When 56-year-old Terrence Jordan of Floral Park, NY, first enrolled in NYU Winthrop Hospital’s Pulmonary Rehabilitation Program in September 2013, he set a goal for himself to complete the 13th Annual Stephen Siller Tunnel-to-Towers Run/Walk. On September 28, 2014, with the blessing of his medical team and his friends and family at his side, the retired Fire Department of New York (FDNY) lieutenant and September 11, 2001 (9/11) first responder, now 45 pounds lighter and equipped with a walker carrying a portable battery-operated oxygen concentrator, achieved his goal.
“Words can’t express how wonderful it felt to walk across that finish line, knowing how far I’ve come in just one year and I have the NYU Winthrop Pulmonary Rehabilitation Program and the World Trade Center Health Program to thank for it,” said Jordan.
Just one year ago, Jordan, who made extraordinary sacrifices in the wake of 9/11 working tireless hours as an FDNY lieutenant to assist with the rescue and recovery efforts, couldn’t walk more than half a block without feeling out of breath and in pain. Since 9/11, Jordan has coped with a host of pulmonary-related conditions including chronic obstructive pulmonary disease (COPD), severe emphysema, bronchitis, asthma, and lung nodules. In fact, he was among the first group of officers to retire from the FDNY because of 9/11-related medical issues.
Regular evaluations, monitoring and treatment through the World Trade Center Health Program, under the medical direction of David Prezant, MD, have been instrumental in helping Jordan navigate all of the necessary treatments and testing he’s had to endure over the last 13 years. But Jordan also faced the incredible challenge of relearning how to walk following a stroke in November 2010.

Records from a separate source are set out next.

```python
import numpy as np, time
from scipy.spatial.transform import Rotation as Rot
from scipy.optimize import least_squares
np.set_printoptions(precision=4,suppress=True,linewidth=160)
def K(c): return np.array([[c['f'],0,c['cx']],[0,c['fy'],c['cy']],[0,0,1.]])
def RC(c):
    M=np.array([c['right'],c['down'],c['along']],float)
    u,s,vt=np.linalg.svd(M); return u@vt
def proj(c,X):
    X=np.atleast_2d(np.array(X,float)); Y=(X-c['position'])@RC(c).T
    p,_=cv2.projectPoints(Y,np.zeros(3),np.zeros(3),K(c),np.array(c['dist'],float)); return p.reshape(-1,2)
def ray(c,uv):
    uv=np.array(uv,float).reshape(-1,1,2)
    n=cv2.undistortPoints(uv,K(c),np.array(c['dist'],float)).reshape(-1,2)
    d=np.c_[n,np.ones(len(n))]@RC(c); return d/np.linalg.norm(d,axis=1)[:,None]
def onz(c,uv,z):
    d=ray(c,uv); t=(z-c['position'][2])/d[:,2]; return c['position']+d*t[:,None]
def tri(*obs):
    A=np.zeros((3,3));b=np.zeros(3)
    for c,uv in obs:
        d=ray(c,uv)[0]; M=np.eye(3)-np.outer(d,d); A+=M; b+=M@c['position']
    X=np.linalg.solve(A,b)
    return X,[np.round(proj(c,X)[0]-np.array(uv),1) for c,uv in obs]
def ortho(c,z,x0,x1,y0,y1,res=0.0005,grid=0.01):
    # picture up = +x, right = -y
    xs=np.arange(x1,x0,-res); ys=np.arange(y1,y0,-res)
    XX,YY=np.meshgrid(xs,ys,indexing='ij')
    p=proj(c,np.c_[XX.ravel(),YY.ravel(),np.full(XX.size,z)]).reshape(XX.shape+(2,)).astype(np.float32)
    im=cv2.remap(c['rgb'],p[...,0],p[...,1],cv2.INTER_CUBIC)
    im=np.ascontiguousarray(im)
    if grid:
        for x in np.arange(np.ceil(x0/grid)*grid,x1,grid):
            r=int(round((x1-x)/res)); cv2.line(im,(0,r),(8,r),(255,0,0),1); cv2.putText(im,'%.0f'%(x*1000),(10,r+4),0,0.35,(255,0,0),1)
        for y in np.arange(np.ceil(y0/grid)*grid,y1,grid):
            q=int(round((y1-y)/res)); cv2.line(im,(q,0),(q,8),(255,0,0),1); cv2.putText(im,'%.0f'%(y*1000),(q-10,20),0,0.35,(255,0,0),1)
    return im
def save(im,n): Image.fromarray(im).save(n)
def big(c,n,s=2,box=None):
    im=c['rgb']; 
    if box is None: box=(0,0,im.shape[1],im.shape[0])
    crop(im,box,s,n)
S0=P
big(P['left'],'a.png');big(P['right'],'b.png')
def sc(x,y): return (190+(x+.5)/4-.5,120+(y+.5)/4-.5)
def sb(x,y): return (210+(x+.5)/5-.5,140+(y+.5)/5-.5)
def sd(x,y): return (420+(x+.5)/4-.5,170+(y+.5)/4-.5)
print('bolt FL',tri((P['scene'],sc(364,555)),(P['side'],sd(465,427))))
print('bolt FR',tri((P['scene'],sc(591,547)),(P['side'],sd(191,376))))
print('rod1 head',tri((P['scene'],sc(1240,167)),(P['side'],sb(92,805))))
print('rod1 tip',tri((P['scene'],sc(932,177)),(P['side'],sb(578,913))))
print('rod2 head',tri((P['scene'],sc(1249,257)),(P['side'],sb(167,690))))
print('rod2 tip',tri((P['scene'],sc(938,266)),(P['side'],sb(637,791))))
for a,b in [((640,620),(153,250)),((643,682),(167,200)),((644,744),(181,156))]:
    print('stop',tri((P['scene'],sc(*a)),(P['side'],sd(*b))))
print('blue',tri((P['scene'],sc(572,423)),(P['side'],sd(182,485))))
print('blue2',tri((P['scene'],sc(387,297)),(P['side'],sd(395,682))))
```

“I was having trouble breathing and became grossly overweight because of my lack of physical activity,” said Jordan. “I needed to find something that could help me get my life back.”
Then Jordan recalled that his wife, Theresa, had shared an article with him about the Pulmonary Rehabilitation Program helping a retired police detective with advanced emphysema to drastically improve his life. Jordan wondered whether it too might be able to help him, so he shared the article with Dr. Prezant, who agreed the program would be beneficial.
Through intensive, supervised exercise, education, behavior modification and emotional support, NYU Winthrop’s Pulmonary Rehabilitation Program offers patients the opportunity to improve their lives by learning ways to cope with their lung conditions. The program also helps patients gradually improve their endurance and return to a healthier, more active lifestyle through an exercise program tailored to each patient’s specific needs and abilities. The program is staffed by a team of registered nurses, respiratory therapists, and physical therapists who are committed to meeting the unique needs of each patient.
“Often, a pulmonary rehabilitation program is the single best thing for patients with chronic lung disease,” said Peter Spiegler, MD, director of NYU Winthrop’s Medical Intensive Care Unit and a pulmonologist who refers to the NYU Winthrop Pulmonary Rehabilitation Program. “Our multidisciplinary team works together to create a unique plan to help each patient improve his or her quality of life and that is what makes the biggest difference.”
Upon enrolling in the program, it wasn’t long before Jordan began to reap the benefits, with his breathing, physical endurance and strength steadily increasing.
“When I first began the program, I couldn’t walk on the treadmill for more than five minutes,” recalls Mr. Jordan. “Today, I can walk five miles!”
Mr. Jordan’s stamina and breathing are not the only things that have improved as a result of NYU Winthrop’s Pulmonary Rehabilitation Program. The program, coupled with a new, healthy way of eating, has improved Jordan’s overall health so much that he has stunned his surgical team with his progress. In fact, upon a recent evaluation, they concluded he is no longer a candidate for lung volume reduction surgery a procedure by which portions of the diseased lungs are removed to improve lung function.
“My condition has stabilized and my doctors say that I can expect to live a relatively normal length of life with the aid of oxygen therapy,” said Jordan.
Though life has improved considerably for Jordan over the course of the last year, he is now committed to continuing his health journey at home, and in the company of a good friend and neighbor one who is also reaping the benefits of NYU Winthrop’s Pulmonary Rehabilitation Program.
Joe Dwyer was recently diagnosed with emphysema and because of Jordan’s success, he too recently enrolled in NYU Winthrop’s Pulmonary Rehabilitation Program. The two men are motivating each other, replicating some of the very same exercises they have learned through the program in a spare bedroom that Jordan has since transformed into a gym.
“We have both benefitted tremendously from the program and are just so thankful to be enjoying life again,” said Jordan.